More than 280 doctors, nurses and other health professionals have signed a letter to Theresa May calling for national action to dramatically cut the number of diesel cars, vans, taxis and light trucks to protect a generation of young children.
The medics urged the Prime Minister to start phasing out diesel vehicles as soon as possible to cut harmful fumes on the streets of the capital and other cities and towns. “A national diesel reduction initiative, led by Government, will represent a major public health advance,” they said. “However, time is running out, without urgent action emissions from diesel vehicles will cause irreversible lung damage to the current generation of children.”

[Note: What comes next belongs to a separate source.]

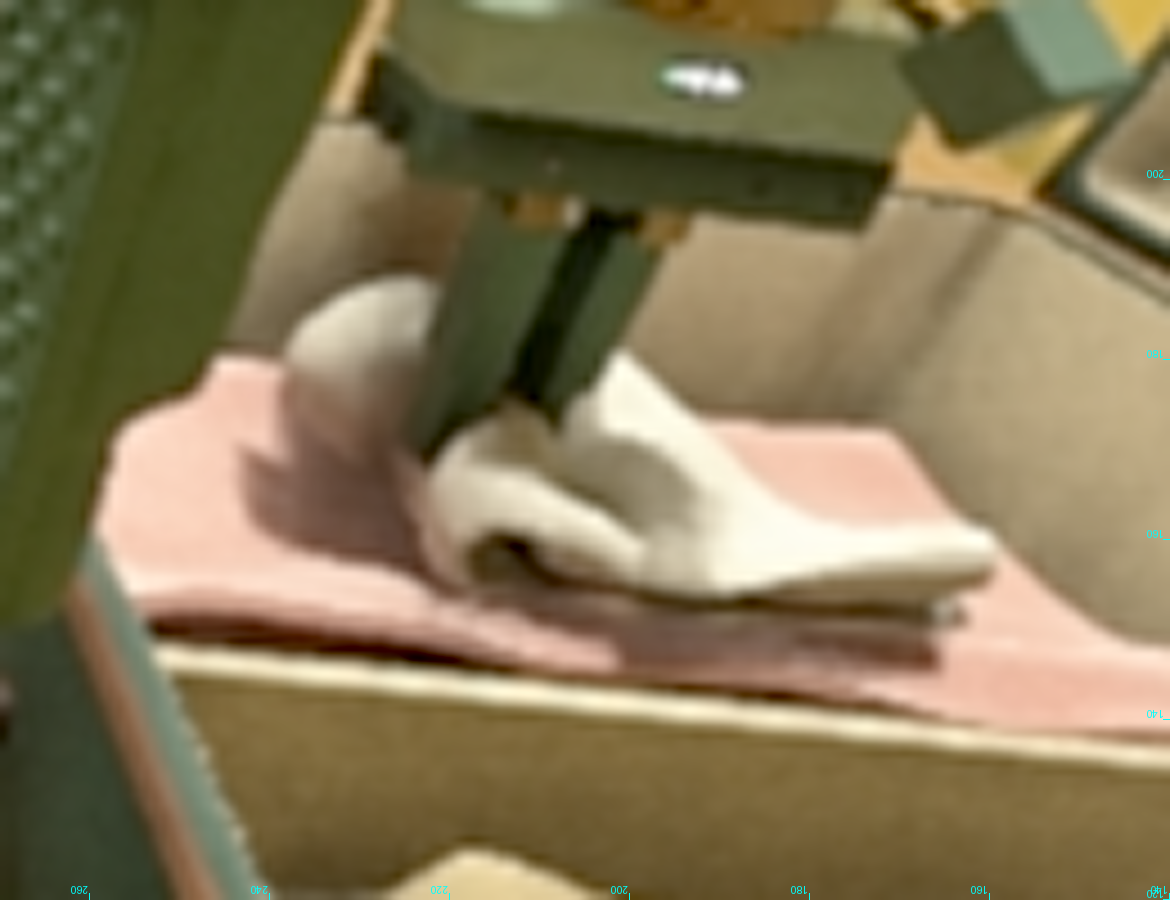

They highlighted “strong and growing” evidence of a wide range of health impacts over lifetimes from nitrogen dioxide (NO2) and black carbon (soot) emissions
In the letter drawn up by campaign group Doctors Against Diesel, they emphasised that there are now 585 Air Quality Management Areas across the UK, so most town halls had a statutory duty to take action on illegal levels of air pollution but their hands were tied as they had no powers to ban diesel vehicles
Professor Jonathan Grigg, Professor of Paediatric Respiratory and Environmental Medicine, Blizard Institute, Queen Mary University of London, said: “In London, we know that diesel engines are a major and unnecessary cause of air pollution along our roads. Cutting diesel emissions would have an immediate impact on children’s personal exposure, and improve their long-term health.”
Professor John Middleton, President of the UK Faculty of Public Health, said: “Diesel...is linked to health effects that begin before birth and extend throughout the life course, from childhood lung development and asthma, to increased risk of heart disease, stroke, lung cancer and dementia. It is time for diesel to be recognised as the health emergency that it is.”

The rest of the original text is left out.